Menjelang sore, ketika saya sedang mengajar di sekolah pelatihan perawat, sebuah pesan mengatakan bahwa ada mobil di depan pintu tempat saya tinggal. Tapi mobil itu sudah pergi ketika saya tiba di rumah. Tapi, di beranda, ada sebuah paket besar. Saya merasa air mata menusuk mata saya. Saya tidak bisa membuka paket itu sendiri, jadi saya mengajak anak-anak panti asuhan.
Bersama-sama kami membuka setiap ikatan pada paket itu. Kami melipat kertasnya, supaya tidak merobeknya. Beberapa puluh pasang mata fokus pada kardus besar itu. Dari atas kardus, saya mengangkat keluar berwarna cerah, kaus rajutan. Kemudian, ada perban untuk pasien kusta, dan anak-anak mulai terlihat sedikit bosan.
Selanjutnya, sekotak kismis. Seperti tanpa sadar memahaminya, saya menarik keluar. Ya. “Sebuah botol air panas!” Saya menangis. Saya tidak meminta Tuhan untuk mengirimkannya. Saya tidak benar-benar percaya bahwa Ia bisa.
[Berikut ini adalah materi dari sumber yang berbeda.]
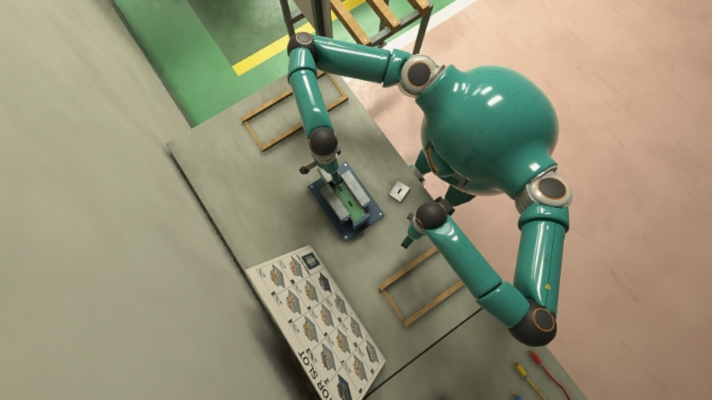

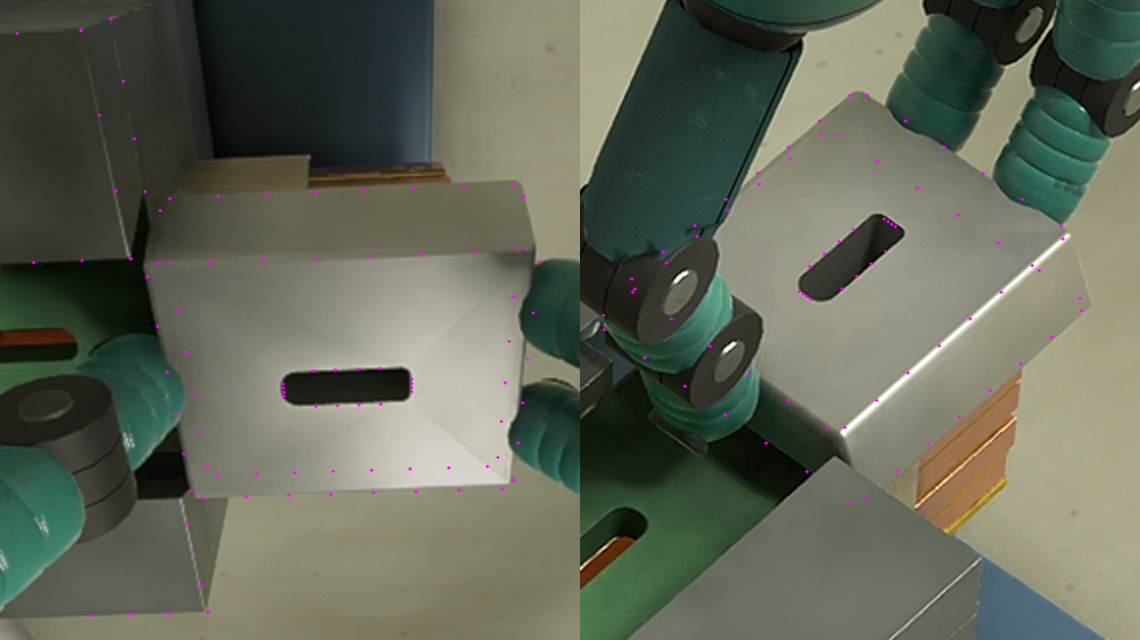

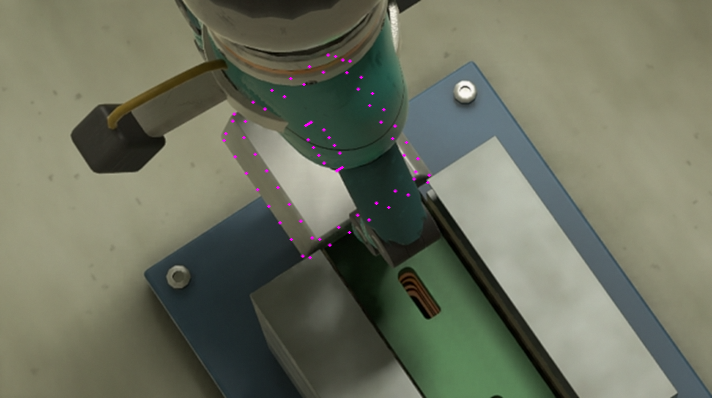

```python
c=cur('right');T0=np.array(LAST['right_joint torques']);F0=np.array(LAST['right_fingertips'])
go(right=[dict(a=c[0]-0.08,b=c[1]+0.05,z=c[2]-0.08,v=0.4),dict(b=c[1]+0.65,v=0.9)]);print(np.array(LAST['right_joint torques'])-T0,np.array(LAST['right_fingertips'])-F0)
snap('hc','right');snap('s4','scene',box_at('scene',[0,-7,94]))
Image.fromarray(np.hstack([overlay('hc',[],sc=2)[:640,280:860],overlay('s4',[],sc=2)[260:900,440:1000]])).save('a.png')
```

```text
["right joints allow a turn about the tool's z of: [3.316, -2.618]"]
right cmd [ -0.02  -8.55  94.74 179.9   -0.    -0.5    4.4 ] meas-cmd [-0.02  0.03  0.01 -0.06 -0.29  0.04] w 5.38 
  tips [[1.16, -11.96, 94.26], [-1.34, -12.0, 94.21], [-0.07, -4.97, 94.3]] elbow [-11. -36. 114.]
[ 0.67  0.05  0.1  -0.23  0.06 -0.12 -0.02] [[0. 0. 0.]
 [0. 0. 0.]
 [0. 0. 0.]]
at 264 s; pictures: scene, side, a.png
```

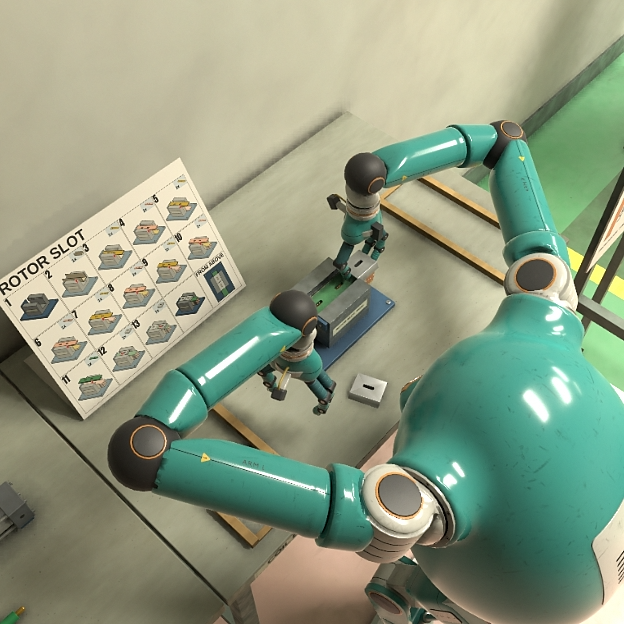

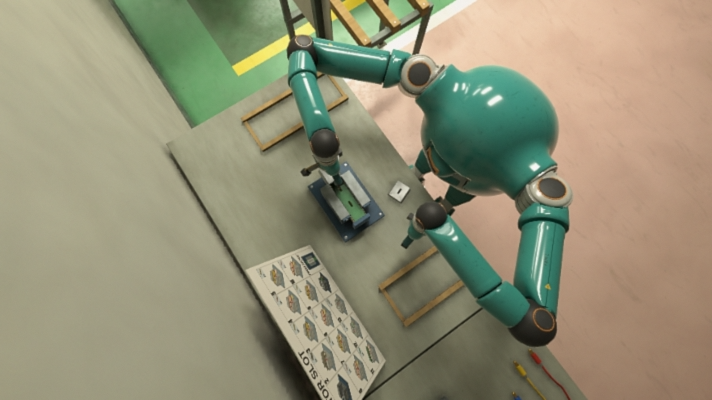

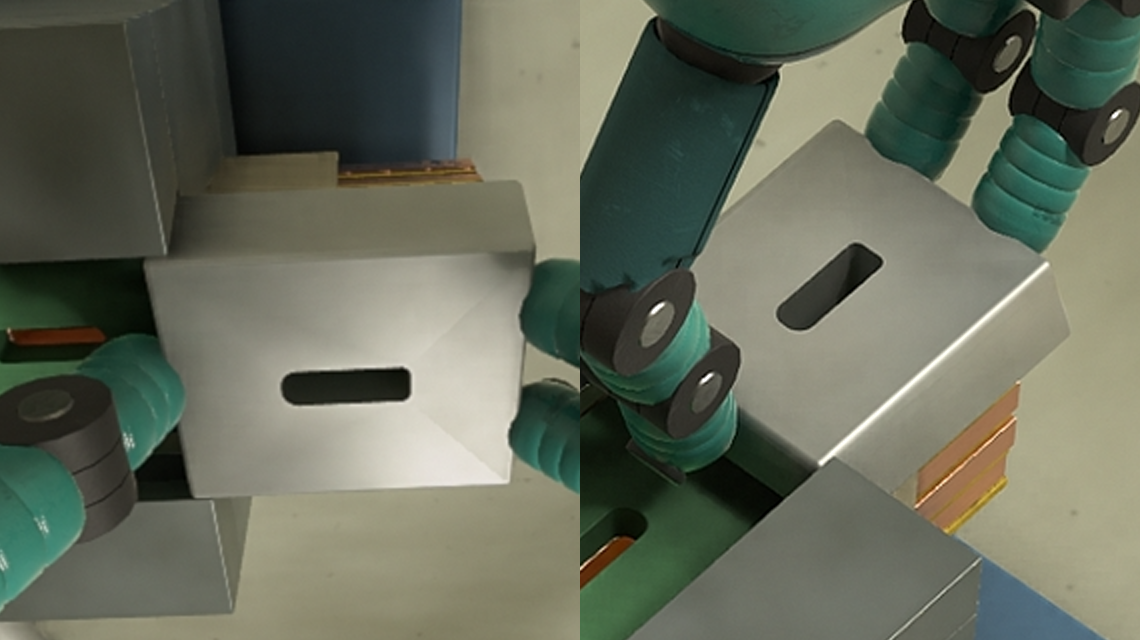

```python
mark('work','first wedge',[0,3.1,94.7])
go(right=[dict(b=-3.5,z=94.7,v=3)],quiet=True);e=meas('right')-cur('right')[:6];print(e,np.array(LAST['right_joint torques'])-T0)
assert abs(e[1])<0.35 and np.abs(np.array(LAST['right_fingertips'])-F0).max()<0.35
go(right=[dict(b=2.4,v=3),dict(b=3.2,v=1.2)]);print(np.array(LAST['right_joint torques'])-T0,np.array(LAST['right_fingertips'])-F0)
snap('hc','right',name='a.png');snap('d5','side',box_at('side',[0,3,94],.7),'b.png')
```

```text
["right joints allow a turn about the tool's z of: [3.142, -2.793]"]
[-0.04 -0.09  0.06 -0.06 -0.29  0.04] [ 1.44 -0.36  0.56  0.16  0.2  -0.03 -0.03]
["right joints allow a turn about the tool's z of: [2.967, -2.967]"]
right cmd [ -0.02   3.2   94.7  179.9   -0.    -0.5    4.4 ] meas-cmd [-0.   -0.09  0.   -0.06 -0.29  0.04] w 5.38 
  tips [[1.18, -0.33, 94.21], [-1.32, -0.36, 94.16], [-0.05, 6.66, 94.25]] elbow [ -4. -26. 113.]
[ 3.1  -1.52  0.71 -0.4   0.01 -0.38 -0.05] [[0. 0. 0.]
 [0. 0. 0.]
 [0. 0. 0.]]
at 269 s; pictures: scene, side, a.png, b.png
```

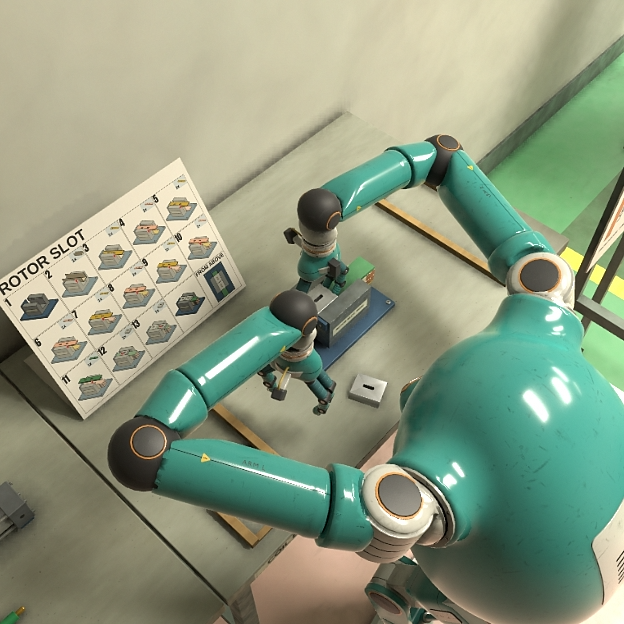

Ruth ada di barisan depan anak-anak panti asuhan. Ia bergegas maju, sambil menangis, “Jika Tuhan mengirimkan botolnya, Dia harus mengirim bonekanya juga!” Sambil mengobrak-abrik bagian bawah kotak, ia menarik sesuatu yang mungil, boneka bergaun indah. Matanya berbinar! Ia tidak pernah ragu.
Menatapku, ia bertanya, “Dapatkah saya pergi bersamamu, Bu, dan memberikan boneka ini kepada gadis kecil itu, supaya ia tahu bahwa Tuhan benar-benar mencintainya?”